If your requirements are even lower, and you just need to run some code on a dedicated server safely and securely that can be accessed by your users and app, look no further than Serverless! Commonly known as functions or lambdas, they provide you with everything except your own code.

You don't own the infrastructure, machine, and not even the runtime platform. You just upload a file with a function for handling HTTP requests, and in return, you receive a URL address. The cloud hosting provider guarantees that if someone requests this URL, your function will be invoked and supplied with all the necessary information as arguments. That's it!

Cloud hosting services are famous for offering solutions that combine CDN and Serverless in one product, covering your project requirements from both the frontend and backend, building a seamless developer experience, and taking care of DevOps work for you. Take a look at cloud services like AWS Lambda, Google Cloud Serverless, and Azure Functions.

Our choice for an app hosting provider

Considering all of the described solutions, it may not be easy to decide on your ideal service provider. Especially if you have just started thinking about your app. If you have a great idea in your head, but you're unsure how your app will evolve, it can be hard to decide where and how the app should be hosted to not slow down your innovation and allow for experimenting with new things. Additionally, once your app gains more attention, ideally, your chosen hosting provider will be able to take care of scaling it up.

We have a similar thought process at LiveChat about developers building their apps for our Marketplace, thanks to the LiveChat Developer Program.

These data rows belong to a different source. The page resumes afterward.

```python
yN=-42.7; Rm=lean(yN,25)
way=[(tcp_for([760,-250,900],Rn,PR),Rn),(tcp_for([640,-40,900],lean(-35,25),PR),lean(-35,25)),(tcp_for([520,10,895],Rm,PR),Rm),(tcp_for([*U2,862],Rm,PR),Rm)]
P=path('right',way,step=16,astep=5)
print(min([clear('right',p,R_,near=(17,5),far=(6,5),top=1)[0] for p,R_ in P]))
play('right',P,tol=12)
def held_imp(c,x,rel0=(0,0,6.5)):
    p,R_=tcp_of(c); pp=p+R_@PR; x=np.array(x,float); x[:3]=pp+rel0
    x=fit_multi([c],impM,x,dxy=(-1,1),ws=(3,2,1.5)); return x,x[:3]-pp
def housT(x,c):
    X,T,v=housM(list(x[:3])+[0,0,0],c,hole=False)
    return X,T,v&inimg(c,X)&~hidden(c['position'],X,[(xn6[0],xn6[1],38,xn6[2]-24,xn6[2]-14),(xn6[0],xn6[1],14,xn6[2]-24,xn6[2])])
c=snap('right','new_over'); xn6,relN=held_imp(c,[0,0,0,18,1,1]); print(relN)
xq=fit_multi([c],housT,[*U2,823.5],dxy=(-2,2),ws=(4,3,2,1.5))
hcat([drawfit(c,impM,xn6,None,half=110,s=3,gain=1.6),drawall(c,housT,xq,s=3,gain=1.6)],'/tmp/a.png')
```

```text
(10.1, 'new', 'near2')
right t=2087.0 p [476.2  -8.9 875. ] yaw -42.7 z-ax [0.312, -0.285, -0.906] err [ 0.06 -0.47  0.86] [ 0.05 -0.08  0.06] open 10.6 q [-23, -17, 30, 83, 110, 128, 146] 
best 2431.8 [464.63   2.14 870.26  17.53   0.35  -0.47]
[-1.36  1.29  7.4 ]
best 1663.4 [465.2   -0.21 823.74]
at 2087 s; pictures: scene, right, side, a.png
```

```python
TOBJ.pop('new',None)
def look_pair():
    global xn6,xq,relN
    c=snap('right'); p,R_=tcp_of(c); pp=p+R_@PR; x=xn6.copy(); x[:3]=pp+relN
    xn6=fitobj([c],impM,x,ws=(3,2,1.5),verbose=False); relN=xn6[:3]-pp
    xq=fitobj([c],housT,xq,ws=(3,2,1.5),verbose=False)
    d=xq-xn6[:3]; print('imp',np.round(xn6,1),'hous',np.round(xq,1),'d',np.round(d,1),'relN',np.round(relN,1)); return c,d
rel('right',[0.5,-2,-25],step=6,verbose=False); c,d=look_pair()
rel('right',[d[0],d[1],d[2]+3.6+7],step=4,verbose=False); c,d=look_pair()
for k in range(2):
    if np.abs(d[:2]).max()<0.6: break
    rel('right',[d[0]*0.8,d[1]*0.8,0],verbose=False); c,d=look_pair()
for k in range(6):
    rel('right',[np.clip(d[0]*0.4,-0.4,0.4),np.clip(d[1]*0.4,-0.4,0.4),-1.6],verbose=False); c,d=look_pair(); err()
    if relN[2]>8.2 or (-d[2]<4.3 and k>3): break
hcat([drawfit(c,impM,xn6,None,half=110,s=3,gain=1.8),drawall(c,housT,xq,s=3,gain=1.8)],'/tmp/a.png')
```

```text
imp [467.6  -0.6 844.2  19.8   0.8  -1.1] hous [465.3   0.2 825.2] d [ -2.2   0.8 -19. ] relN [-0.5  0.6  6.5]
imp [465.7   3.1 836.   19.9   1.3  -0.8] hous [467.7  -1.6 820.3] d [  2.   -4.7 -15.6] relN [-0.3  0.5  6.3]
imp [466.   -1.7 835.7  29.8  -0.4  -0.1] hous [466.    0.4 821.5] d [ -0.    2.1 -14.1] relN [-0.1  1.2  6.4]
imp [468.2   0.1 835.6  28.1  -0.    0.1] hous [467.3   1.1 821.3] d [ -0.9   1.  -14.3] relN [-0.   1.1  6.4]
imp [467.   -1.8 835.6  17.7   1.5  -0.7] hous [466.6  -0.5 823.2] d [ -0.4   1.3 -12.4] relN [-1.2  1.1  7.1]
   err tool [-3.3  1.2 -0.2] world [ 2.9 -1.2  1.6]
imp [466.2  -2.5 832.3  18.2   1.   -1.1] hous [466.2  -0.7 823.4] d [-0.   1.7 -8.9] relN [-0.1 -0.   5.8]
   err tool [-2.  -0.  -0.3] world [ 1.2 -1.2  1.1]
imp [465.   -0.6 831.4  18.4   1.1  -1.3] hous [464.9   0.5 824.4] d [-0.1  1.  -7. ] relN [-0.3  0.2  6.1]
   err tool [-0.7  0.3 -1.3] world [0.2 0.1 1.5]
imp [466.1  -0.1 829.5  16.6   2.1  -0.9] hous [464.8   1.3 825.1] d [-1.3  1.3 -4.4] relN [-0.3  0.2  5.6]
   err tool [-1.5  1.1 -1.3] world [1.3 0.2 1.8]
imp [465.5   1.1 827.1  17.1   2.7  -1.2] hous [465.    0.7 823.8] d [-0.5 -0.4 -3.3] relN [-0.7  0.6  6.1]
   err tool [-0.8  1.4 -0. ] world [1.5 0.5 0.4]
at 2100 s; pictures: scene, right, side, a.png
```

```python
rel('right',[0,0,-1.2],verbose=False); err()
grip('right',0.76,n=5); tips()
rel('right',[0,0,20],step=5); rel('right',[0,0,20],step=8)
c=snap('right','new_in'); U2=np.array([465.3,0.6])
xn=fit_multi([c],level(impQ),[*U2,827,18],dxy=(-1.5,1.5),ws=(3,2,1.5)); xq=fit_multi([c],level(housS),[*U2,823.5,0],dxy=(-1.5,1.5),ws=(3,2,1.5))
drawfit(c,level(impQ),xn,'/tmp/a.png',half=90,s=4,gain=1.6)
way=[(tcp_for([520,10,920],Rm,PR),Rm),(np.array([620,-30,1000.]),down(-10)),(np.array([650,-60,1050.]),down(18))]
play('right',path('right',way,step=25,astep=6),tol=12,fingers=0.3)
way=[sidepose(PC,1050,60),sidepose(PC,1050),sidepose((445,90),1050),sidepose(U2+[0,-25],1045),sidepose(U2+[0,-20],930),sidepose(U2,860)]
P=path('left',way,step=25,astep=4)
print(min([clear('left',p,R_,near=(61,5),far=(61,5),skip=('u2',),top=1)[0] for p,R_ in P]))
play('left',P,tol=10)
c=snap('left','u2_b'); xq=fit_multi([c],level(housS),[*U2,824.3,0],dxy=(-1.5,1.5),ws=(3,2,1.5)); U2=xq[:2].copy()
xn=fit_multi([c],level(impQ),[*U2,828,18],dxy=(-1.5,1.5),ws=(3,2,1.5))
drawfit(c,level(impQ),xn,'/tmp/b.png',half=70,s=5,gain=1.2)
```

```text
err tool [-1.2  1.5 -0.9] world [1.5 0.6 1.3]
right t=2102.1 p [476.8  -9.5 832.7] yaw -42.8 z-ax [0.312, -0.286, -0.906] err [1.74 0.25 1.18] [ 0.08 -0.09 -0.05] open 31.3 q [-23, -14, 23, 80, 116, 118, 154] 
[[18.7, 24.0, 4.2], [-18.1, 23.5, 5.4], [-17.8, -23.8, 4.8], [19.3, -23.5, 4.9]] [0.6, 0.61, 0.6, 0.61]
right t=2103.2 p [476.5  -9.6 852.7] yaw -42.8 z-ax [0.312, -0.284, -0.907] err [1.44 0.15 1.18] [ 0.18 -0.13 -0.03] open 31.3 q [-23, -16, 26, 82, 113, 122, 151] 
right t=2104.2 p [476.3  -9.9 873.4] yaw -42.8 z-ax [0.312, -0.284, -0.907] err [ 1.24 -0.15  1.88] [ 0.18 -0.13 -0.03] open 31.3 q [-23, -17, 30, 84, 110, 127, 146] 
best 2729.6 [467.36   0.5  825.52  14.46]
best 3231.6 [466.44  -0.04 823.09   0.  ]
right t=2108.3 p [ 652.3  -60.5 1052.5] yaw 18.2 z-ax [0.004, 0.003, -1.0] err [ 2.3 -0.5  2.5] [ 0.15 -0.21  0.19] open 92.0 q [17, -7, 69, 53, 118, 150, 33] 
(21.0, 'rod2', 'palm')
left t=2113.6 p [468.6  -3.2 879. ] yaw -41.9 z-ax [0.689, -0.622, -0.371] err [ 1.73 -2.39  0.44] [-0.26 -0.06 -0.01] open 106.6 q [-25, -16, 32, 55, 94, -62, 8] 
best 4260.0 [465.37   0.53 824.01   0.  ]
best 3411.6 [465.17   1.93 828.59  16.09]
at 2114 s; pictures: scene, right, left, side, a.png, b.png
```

We wanted to offer a universal starter project which would provide flexibility and showcase how to integrate with our platform but at the same time is simple for development and deployment. How do you minimize the required time and effort to build and deploy your app?

We made a LiveChat Next.js App template. Using Next.js as a foundation for the project, we have a frontend web app with built-in routing, Server Side Rendering (SSR), and Server Side Generation (SSG) built with React, but on top of that, ready-to-use API routes built in the form of Serverless functions. If you prefer Vue.js or Svelte, you can choose similar frameworks, like Nuxt.js and SvelteKit.

When it comes to deployment, thanks to excellent tooling support, using one of the aforementioned frameworks, you can deploy your entire application under a single project where the frontend will be distributed on the CDN and the backend automatically deployed as Serverless functions. The app hosting services that offer such capabilities are Netlify and Vercel.